Due sorelle separate da un padre cattivo che non si rivedranno mai più per tutta la vita. Una cavalcata familiare che dura mezzo secolo tra le strade di Rio de Janeiro. La punteggiatura sonora continua di un pianoforte destinato a bruciare tra le fiamme e lo sfondo visivo di una flora incombente che avvolge i protagonisti. La vita invisibile di Euridice Gusmao, in sala con Officine Ubu dal 12 settembre, è stato definito, con brillante intuizione, un “melodramma tropicale”.

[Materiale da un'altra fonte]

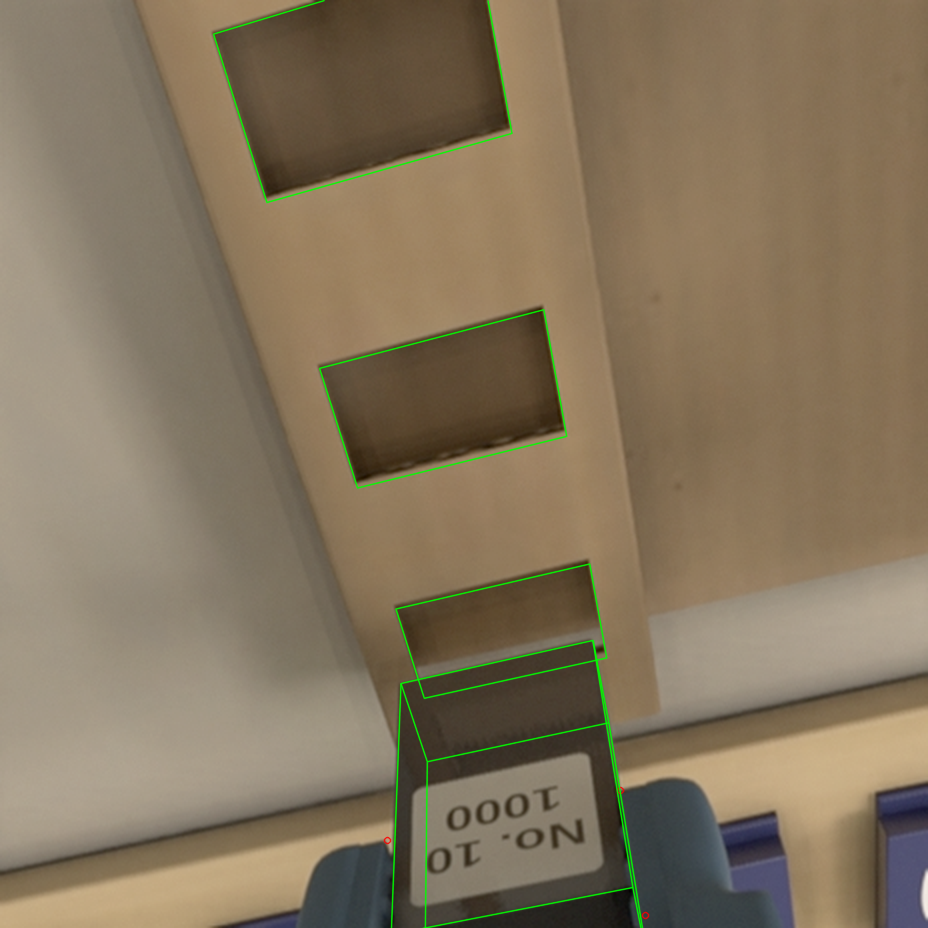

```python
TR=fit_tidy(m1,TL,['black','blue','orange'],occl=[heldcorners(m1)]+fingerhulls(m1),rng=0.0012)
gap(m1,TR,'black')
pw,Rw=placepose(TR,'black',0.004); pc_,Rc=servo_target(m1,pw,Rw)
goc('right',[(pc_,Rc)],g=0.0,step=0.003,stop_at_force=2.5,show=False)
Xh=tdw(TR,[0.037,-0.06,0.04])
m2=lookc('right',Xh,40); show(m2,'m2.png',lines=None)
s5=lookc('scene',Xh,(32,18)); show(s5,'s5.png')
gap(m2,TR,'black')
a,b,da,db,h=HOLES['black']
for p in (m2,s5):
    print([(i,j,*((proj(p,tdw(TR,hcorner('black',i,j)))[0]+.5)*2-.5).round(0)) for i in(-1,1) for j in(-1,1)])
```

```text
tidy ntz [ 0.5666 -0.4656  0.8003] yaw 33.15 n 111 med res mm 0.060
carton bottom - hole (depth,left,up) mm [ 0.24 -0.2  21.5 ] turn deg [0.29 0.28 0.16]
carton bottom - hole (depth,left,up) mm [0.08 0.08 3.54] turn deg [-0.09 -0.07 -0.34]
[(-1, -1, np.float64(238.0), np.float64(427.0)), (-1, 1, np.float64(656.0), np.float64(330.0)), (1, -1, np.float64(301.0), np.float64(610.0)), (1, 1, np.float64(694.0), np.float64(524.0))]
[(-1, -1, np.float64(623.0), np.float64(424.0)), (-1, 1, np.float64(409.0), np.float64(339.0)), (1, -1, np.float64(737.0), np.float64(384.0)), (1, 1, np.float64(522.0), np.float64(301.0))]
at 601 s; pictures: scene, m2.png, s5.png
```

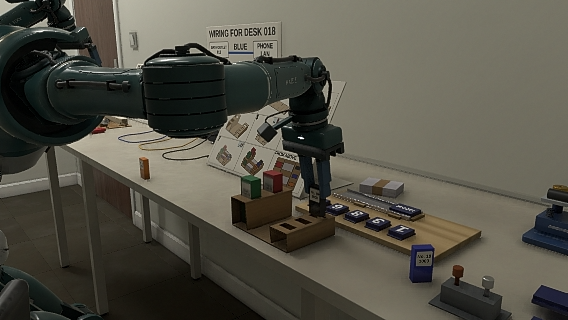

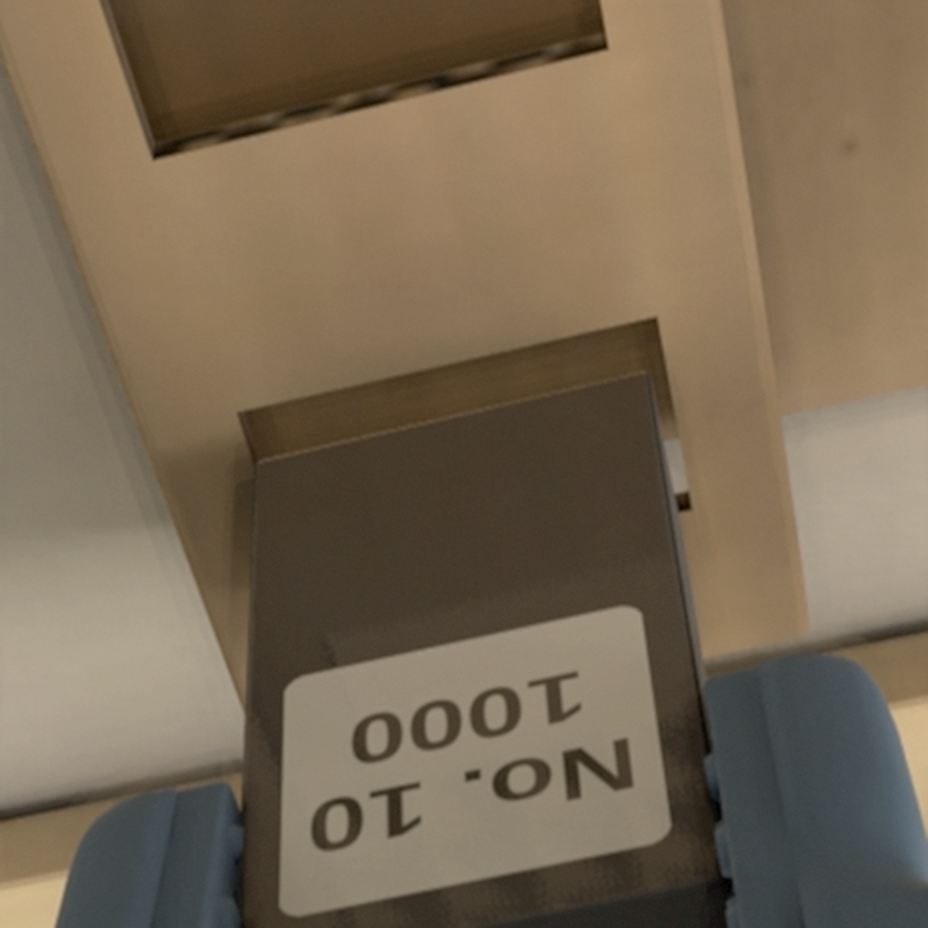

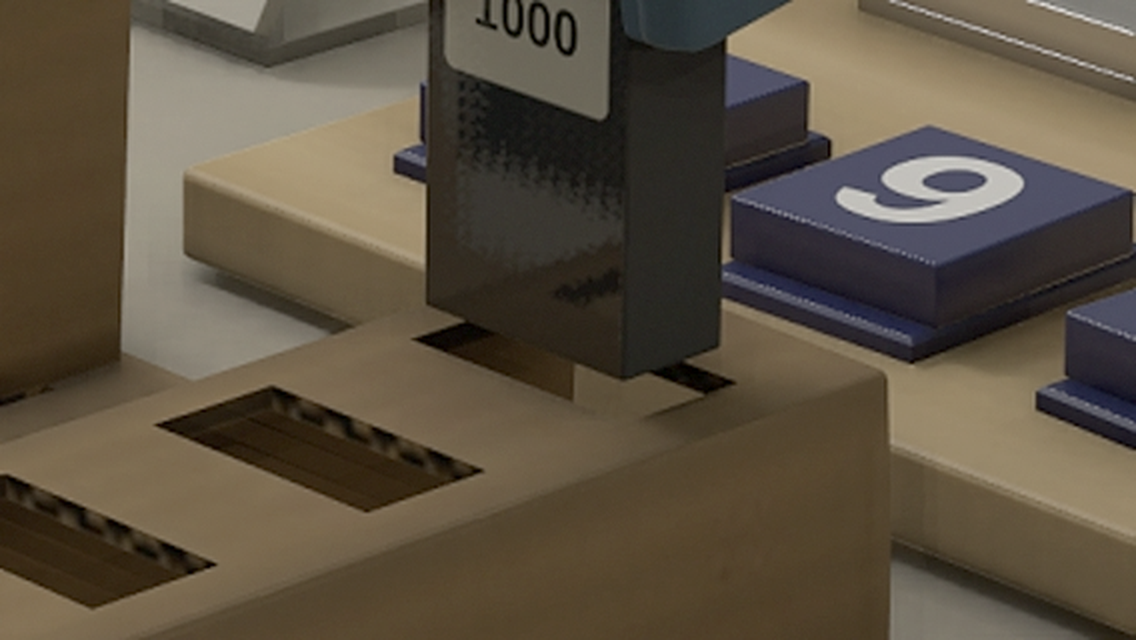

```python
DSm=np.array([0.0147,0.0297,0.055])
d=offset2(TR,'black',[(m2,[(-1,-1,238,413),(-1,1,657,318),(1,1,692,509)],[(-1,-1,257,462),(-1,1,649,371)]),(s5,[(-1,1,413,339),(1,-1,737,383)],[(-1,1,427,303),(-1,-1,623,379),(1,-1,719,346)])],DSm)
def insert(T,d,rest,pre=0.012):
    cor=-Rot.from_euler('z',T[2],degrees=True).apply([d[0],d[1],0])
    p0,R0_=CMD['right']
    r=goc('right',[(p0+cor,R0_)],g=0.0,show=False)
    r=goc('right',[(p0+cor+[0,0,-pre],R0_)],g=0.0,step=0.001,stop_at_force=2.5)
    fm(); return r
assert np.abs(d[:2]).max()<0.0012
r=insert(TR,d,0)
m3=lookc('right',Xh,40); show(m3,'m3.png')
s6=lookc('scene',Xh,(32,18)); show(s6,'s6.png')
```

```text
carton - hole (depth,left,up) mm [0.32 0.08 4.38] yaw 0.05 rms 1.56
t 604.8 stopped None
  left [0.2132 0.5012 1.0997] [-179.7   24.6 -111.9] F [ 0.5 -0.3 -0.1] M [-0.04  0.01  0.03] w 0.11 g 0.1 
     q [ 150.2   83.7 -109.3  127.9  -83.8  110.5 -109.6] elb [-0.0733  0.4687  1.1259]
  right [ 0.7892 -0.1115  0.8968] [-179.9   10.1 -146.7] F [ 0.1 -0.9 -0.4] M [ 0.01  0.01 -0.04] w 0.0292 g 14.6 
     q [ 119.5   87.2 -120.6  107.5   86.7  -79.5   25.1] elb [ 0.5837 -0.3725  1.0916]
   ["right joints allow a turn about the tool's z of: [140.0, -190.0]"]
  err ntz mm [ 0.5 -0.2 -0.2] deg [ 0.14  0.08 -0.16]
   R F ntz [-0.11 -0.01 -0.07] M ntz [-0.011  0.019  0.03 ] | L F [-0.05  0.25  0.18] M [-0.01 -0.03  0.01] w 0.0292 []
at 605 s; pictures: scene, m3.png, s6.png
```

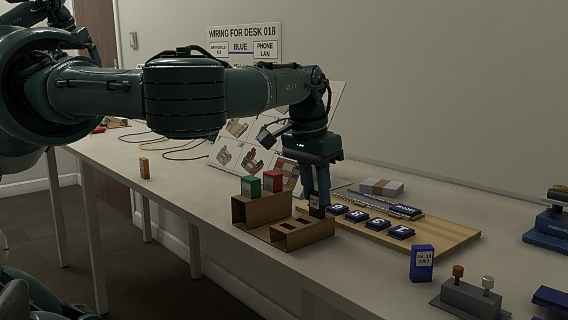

La struttura classica, dolorosa, e visivamente lussureggiante del melò. L’umido alito di calore equatoriale che insuffla angoscia e insofferenza tra la più timida e giovane Euridice (Carol Duarte), giovane promessa del pianoforte, e Guida (Julia Stockler), sua sorella più grande. Siamo nei primi anni cinquanta, tra colori saturi e la pasta densa di una fotografia magistrale, la due ragazze, attaccatissime, affrontano i primi patimenti sentimentali dell’esistenza. Euridice copre le scappatelle già mature di Guida, ma poi quest’ultima scapperà con un bellimbusto greco. Tornata a casa felice tempo dopo verrà cacciata dall’imbestialito padre che le annuncia che non potrà più rivedere la sorella in quanto trasferitasi al Conservatorio di Vienna. Ma le due sorelle non sono separate dall’Oceano Atlantico, anzi vivono e vivranno nella stessa città per decenni sfiorandosi, percependo la presenza l’una dell’altra, con solo le lettere di Guida ad Euridice a mostrarcele non lontane, missive che poi finiranno in uno scatolone occultato dal loro padre.

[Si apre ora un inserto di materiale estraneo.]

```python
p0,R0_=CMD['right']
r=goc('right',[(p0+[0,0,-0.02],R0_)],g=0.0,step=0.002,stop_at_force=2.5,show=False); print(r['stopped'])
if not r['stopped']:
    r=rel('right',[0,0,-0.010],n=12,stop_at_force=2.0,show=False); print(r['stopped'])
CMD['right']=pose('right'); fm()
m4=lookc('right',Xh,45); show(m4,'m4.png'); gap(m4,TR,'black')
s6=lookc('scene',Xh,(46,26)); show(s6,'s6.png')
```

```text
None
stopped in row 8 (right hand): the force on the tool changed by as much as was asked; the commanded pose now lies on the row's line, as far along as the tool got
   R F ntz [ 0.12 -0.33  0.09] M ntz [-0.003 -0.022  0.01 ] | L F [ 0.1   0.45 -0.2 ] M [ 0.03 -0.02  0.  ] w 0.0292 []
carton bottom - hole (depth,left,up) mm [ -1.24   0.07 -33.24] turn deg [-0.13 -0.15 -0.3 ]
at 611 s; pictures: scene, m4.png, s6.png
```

Tratto dal romanzo di Martha Batalha, parente alla lontana de L’Amica Geniale, il regista e sceneggiatore brasiliano Karin Ainouz dipinge un magmatico affresco sulla cultura patriarcale e la volontà emancipatoria della donna che si traduce in resilienza. Per nulla schiavo della trama (si capisce comunque tutto senza problemi, state tranquilli), nelle due ore e quattordici che volano via leggere come variopinte farfalle, Ainouz preferisce affidarsi totalmente alla densità e al significato dell’immagine e spesso alla recitazione senza dialogo.
Poco interessato alle canoniche giunture di montaggio causa-effetto, si corre per tracce, sensazioni, improvvisi momenti descrittivi ma mai totalizzanti, si salta in avanti continuamente nel tempo lasciando vuoti spazi, possibili deviazioni, scontate risoluzioni. Intanto La vita invisibile di Euridice Gusmao ammalia lo sguardo con la sua languida saudade, concupisce l’attenzione mostrando nudità esteriori ed interiori dei protagonisti, facendo emergere la sempre più vana e sfuggente distanza tra sorelle. Si esce sazi e affranti, ma ne vale la pena. Straordinario blocco finale con l’89enne Fernanda Montenegro, la protagonista di Central do Brasil di Salles, in scena per dieci indimenticabili minuti. Miglior film al Certain Regard di Cannes 2019.